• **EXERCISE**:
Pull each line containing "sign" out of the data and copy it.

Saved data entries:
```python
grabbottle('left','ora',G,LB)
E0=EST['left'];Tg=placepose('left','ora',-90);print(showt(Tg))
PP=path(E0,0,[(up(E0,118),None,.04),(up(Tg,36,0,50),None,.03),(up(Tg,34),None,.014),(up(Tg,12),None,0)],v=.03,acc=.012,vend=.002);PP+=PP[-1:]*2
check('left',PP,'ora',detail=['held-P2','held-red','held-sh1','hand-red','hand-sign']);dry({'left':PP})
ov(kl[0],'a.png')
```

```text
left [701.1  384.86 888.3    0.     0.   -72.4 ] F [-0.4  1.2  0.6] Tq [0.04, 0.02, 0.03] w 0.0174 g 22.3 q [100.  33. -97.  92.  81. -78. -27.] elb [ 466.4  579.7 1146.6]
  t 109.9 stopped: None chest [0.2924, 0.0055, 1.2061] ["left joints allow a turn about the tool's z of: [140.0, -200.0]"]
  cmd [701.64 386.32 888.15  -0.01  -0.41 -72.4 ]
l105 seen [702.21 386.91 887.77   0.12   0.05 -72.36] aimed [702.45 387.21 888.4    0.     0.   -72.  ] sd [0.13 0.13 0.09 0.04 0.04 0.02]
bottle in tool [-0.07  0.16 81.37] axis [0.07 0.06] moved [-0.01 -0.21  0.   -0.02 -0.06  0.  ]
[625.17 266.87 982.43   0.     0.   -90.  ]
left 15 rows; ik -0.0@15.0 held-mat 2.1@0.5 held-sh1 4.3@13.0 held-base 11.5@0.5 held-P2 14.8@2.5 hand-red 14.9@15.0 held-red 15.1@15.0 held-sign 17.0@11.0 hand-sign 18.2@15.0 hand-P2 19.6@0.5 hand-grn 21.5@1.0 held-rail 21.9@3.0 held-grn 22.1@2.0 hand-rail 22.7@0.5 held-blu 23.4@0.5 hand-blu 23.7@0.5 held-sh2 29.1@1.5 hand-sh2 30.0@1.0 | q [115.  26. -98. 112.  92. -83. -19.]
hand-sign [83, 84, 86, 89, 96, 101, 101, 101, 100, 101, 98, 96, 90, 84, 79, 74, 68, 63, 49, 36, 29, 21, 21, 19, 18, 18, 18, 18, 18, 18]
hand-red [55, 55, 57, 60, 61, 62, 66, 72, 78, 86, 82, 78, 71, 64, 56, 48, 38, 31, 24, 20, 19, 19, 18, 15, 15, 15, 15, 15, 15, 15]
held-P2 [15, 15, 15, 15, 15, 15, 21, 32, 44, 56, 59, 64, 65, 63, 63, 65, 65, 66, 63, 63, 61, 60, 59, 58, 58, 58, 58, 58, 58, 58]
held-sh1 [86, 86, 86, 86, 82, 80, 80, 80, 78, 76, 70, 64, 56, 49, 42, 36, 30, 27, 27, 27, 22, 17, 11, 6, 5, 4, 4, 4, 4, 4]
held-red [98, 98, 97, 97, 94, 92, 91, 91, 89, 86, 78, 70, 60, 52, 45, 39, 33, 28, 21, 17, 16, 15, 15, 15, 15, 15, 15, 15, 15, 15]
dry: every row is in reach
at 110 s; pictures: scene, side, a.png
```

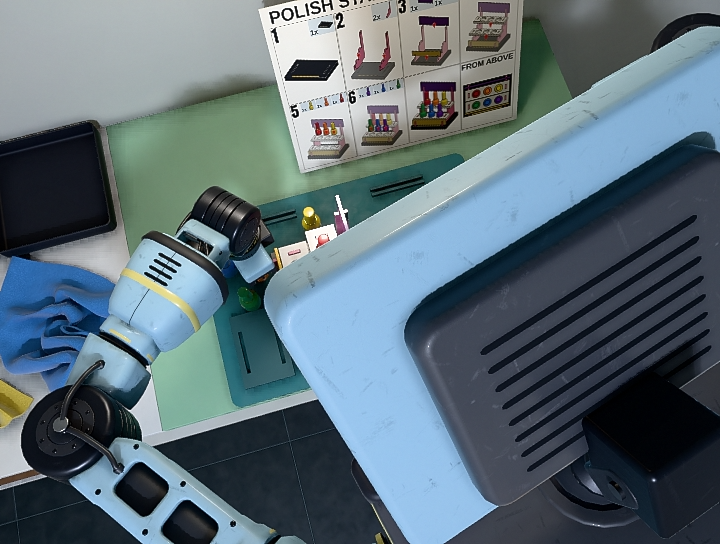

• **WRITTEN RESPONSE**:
check('left',PP,'ora',detail=['held-P2','held-red','held-sh1','hand-red','hand-sign']);dry({'left':PP})
left 15 rows; ik -0.0@15.0 held-mat 2.1@0.5 held-sh1 4.3@13.0 held-base 11.5@0.5 held-P2 14.8@2.5 hand-red 14.9@15.0 held-red 15.1@15.0 held-sign 17.0@11.0 hand-sign 18.2@15.0 hand-P2 19.6@0.5 hand-grn 21.5@1.0 held-rail 21.9@3.0 held-grn 22.1@2.0 hand-rail 22.7@0.5 held-blu 23.4@0.5 hand-blu 23.7@0.5 held-sh2 29.1@1.5 hand-sh2 30.0@1.0 | q [115.  26. -98. 112.  92. -83. -19.]
hand-sign [83, 84, 86, 89, 96, 101, 101, 101, 100, 101, 98, 96, 90, 84, 79, 74, 68, 63, 49, 36, 29, 21, 21, 19, 18, 18, 18, 18, 18, 18]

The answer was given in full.